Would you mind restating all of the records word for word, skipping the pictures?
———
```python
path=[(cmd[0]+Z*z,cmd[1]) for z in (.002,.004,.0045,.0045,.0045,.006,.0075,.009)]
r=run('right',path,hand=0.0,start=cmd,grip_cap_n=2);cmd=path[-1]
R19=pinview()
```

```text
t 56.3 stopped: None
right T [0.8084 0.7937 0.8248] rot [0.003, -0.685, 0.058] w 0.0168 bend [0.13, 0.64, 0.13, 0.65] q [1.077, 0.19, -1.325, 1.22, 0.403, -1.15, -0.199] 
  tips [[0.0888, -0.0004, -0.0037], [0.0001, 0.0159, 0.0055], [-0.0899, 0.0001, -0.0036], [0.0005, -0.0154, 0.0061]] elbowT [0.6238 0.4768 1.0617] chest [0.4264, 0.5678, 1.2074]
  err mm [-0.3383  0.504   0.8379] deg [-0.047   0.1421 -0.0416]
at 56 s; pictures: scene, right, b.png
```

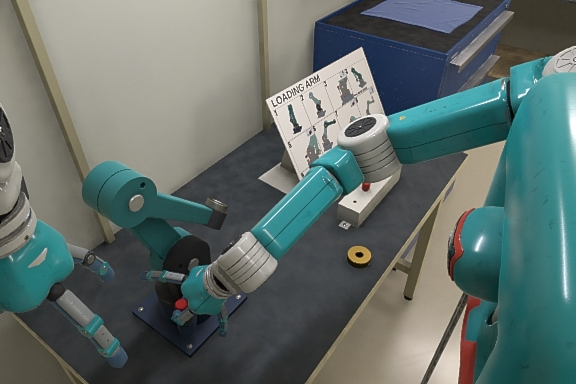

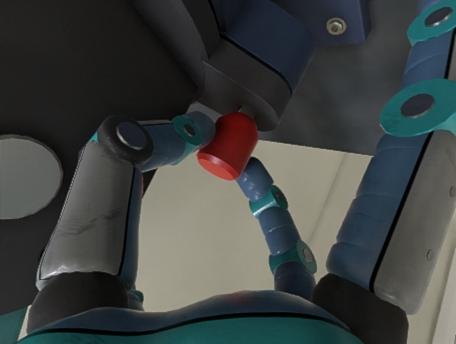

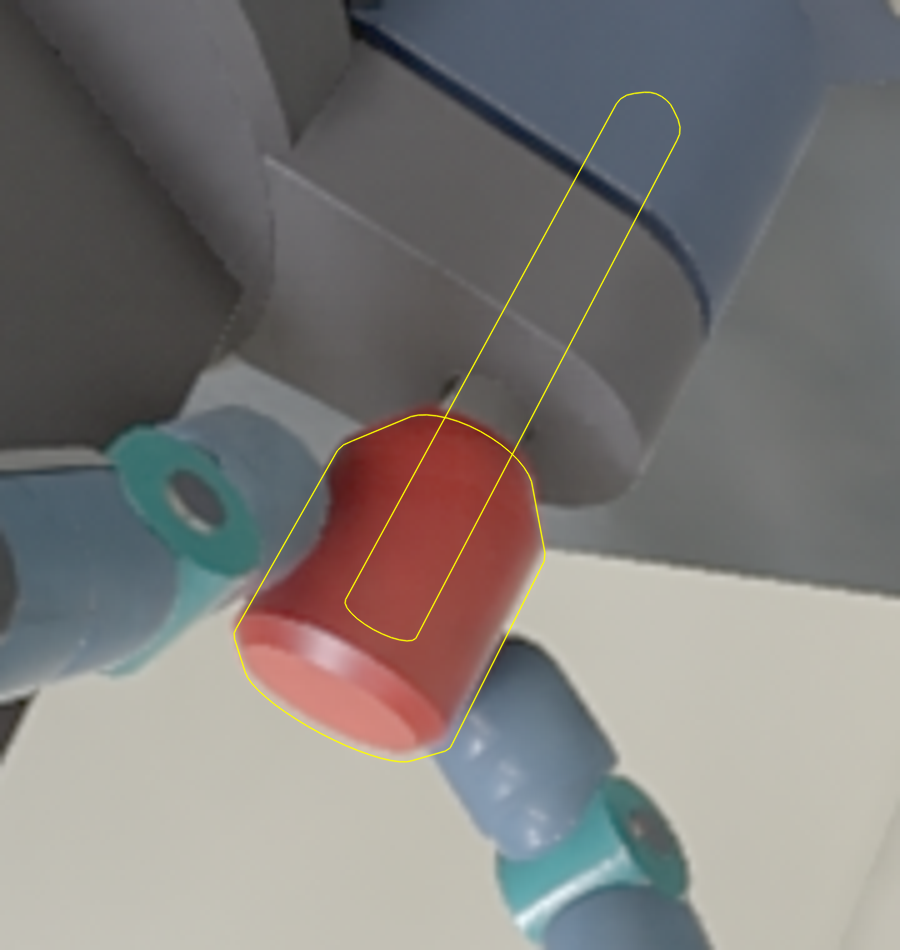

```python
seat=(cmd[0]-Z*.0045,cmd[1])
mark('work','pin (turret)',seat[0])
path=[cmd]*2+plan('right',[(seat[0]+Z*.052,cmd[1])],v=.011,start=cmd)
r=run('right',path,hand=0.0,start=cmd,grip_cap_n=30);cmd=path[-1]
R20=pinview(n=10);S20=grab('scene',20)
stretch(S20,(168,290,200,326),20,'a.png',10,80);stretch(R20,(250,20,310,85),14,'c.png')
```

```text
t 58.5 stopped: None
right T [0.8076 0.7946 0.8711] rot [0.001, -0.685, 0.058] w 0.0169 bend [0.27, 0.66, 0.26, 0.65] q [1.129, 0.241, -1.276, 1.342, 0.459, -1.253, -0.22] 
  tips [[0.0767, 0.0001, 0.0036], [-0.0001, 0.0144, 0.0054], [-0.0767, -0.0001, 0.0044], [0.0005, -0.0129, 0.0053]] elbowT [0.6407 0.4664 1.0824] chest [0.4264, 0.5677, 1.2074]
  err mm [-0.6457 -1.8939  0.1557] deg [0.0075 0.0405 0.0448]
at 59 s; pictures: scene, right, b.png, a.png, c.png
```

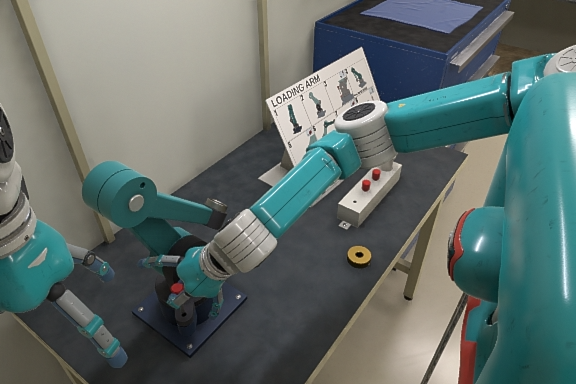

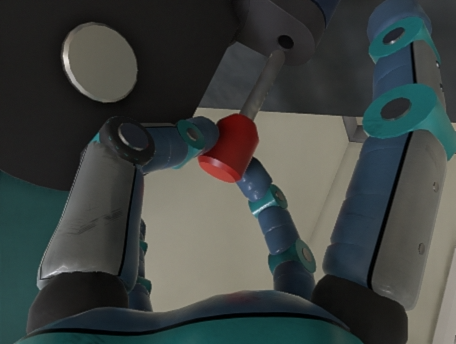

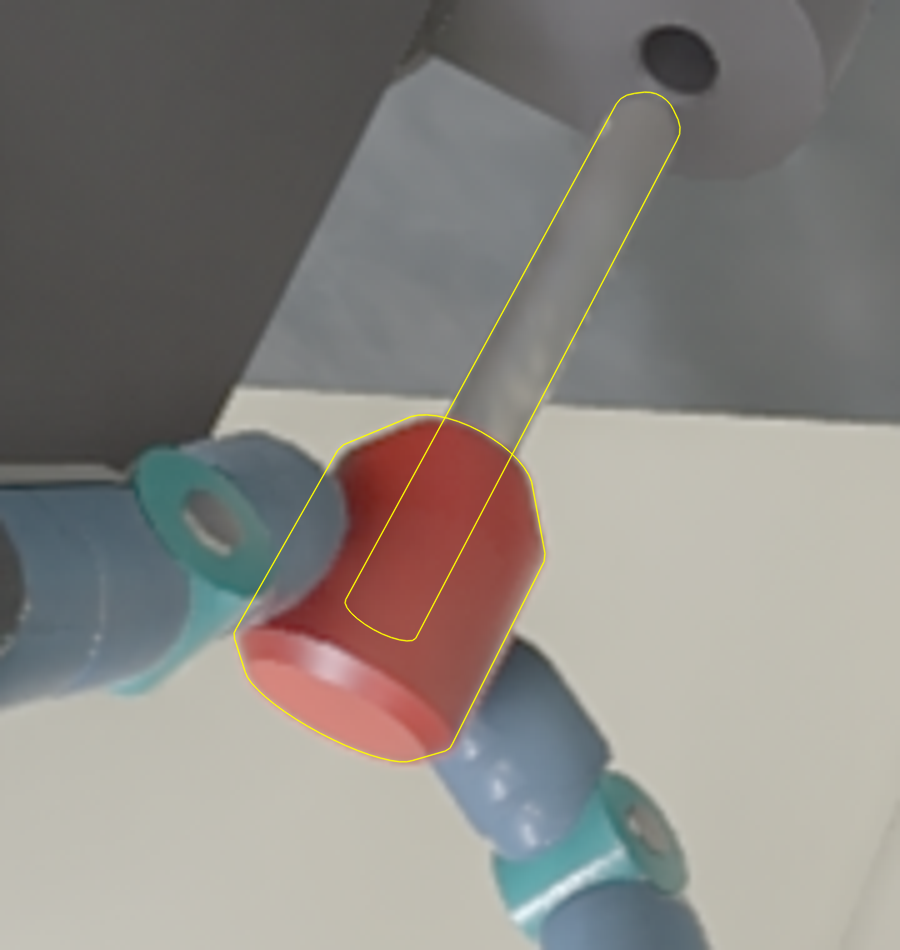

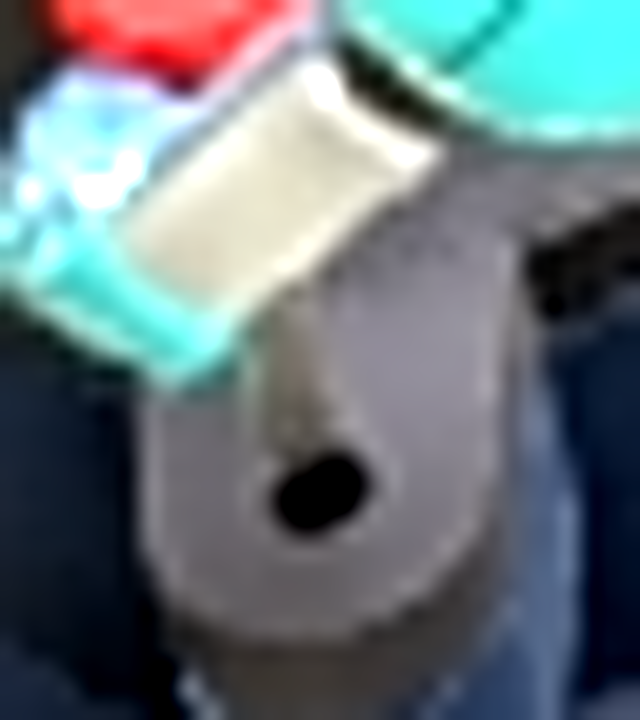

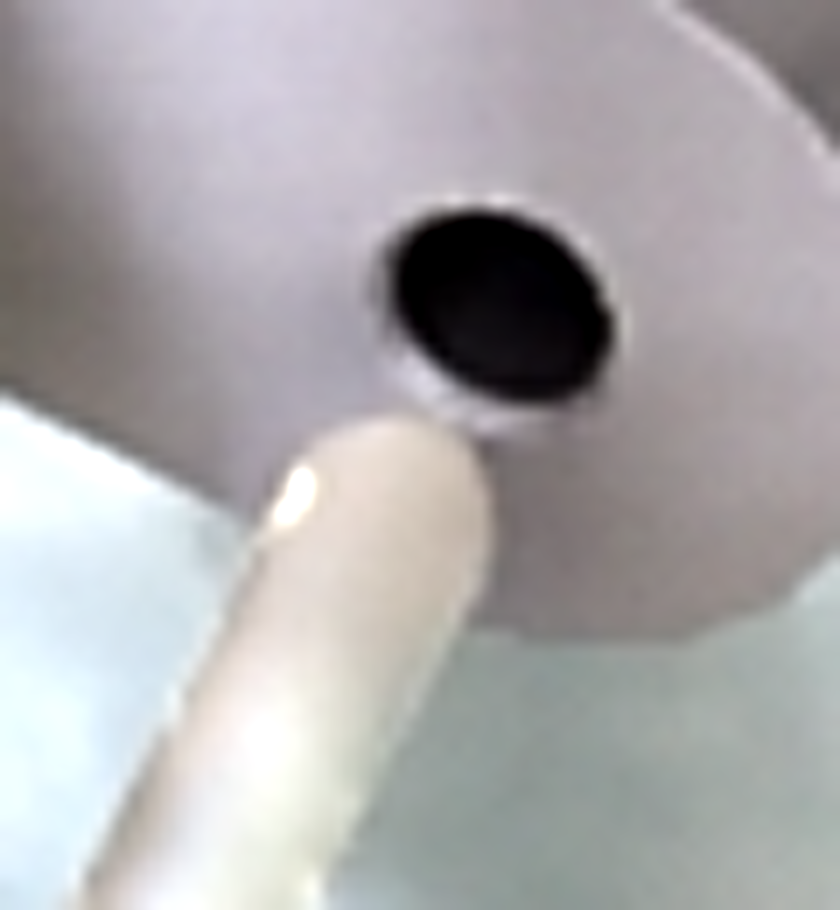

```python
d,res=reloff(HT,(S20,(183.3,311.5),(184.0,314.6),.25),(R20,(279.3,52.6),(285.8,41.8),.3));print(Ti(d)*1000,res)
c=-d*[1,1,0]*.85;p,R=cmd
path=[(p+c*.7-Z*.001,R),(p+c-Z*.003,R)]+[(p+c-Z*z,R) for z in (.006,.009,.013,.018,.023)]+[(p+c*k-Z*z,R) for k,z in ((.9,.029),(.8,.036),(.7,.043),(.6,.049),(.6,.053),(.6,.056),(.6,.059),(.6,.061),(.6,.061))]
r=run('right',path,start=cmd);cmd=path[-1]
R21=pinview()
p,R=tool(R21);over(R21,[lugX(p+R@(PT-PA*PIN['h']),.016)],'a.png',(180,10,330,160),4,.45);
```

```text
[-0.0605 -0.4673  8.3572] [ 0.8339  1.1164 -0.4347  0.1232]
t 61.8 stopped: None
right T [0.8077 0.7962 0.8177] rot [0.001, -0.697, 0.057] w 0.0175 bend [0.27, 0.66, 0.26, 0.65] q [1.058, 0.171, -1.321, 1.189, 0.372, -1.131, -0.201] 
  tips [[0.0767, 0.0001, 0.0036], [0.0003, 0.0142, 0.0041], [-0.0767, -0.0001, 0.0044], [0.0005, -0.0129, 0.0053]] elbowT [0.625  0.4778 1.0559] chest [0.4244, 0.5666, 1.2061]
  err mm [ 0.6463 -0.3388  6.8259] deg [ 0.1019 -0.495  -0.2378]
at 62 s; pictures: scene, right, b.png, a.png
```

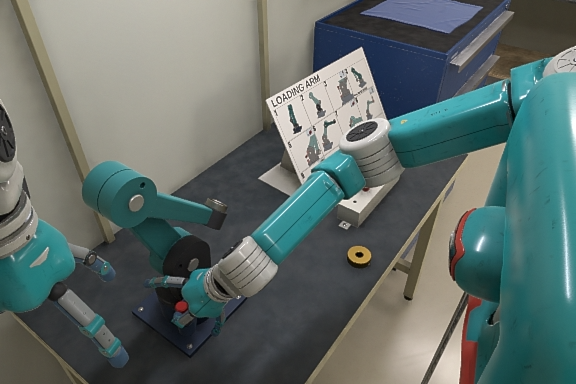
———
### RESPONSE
```python
path=[(cmd[0]+Z*z,cmd[1]) for z in (.002,.004,.0045,.0045,.0045,.006,.0075,.009)]
r=run('right',path,hand=0.0,start=cmd,grip_cap_n=2);cmd=path[-1]
R19=pinview()
```

```text
t 56.3 stopped: None
right T [0.8084 0.7937 0.8248] rot [0.003, -0.685, 0.058] w 0.0168 bend [0.13, 0.64, 0.13, 0.65] q [1.077, 0.19, -1.325, 1.22, 0.403, -1.15, -0.199] 
  tips [[0.0888, -0.0004, -0.0037], [0.0001, 0.0159, 0.0055], [-0.0899, 0.0001, -0.0036], [0.0005, -0.0154, 0.0061]] elbowT [0.6238 0.4768 1.0617] chest [0.4264, 0.5678, 1.2074]
  err mm [-0.3383  0.504   0.8379] deg [-0.047   0.1421 -0.0416]
at 56 s; pictures: scene, right, b.png
```




```python
seat=(cmd[0]-Z*.0045,cmd[1])
mark('work','pin (turret)',seat[0])
path=[cmd]*2+plan('right',[(seat[0]+Z*.052,cmd[1])],v=.011,start=cmd)
r=run('right',path,hand=0.0,start=cmd,grip_cap_n=30);cmd=path[-1]
R20=pinview(n=10);S20=grab('scene',20)
stretch(S20,(168,290,200,326),20,'a.png',10,80);stretch(R20,(250,20,310,85),14,'c.png')
```

```text
t 58.5 stopped: None
right T [0.8076 0.7946 0.8711] rot [0.001, -0.685, 0.058] w 0.0169 bend [0.27, 0.66, 0.26, 0.65] q [1.129, 0.241, -1.276, 1.342, 0.459, -1.253, -0.22] 
  tips [[0.0767, 0.0001, 0.0036], [-0.0001, 0.0144, 0.0054], [-0.0767, -0.0001, 0.0044], [0.0005, -0.0129, 0.0053]] elbowT [0.6407 0.4664 1.0824] chest [0.4264, 0.5677, 1.2074]
  err mm [-0.6457 -1.8939  0.1557] deg [0.0075 0.0405 0.0448]
at 59 s; pictures: scene, right, b.png, a.png, c.png
```






```python
d,res=reloff(HT,(S20,(183.3,311.5),(184.0,314.6),.25),(R20,(279.3,52.6),(285.8,41.8),.3));print(Ti(d)*1000,res)
c=-d*[1,1,0]*.85;p,R=cmd
path=[(p+c*.7-Z*.001,R),(p+c-Z*.003,R)]+[(p+c-Z*z,R) for z in (.006,.009,.013,.018,.023)]+[(p+c*k-Z*z,R) for k,z in ((.9,.029),(.8,.036),(.7,.043),(.6,.049),(.6,.053),(.6,.056),(.6,.059),(.6,.061),(.6,.061))]
r=run('right',path,start=cmd);cmd=path[-1]
R21=pinview()
p,R=tool(R21);over(R21,[lugX(p+R@(PT-PA*PIN['h']),.016)],'a.png',(180,10,330,160),4,.45);
```

```text
[-0.0605 -0.4673  8.3572] [ 0.8339  1.1164 -0.4347  0.1232]
t 61.8 stopped: None
right T [0.8077 0.7962 0.8177] rot [0.001, -0.697, 0.057] w 0.0175 bend [0.27, 0.66, 0.26, 0.65] q [1.058, 0.171, -1.321, 1.189, 0.372, -1.131, -0.201] 
  tips [[0.0767, 0.0001, 0.0036], [0.0003, 0.0142, 0.0041], [-0.0767, -0.0001, 0.0044], [0.0005, -0.0129, 0.0053]] elbowT [0.625  0.4778 1.0559] chest [0.4244, 0.5666, 1.2061]
  err mm [ 0.6463 -0.3388  6.8259] deg [ 0.1019 -0.495  -0.2378]
at 62 s; pictures: scene, right, b.png, a.png
```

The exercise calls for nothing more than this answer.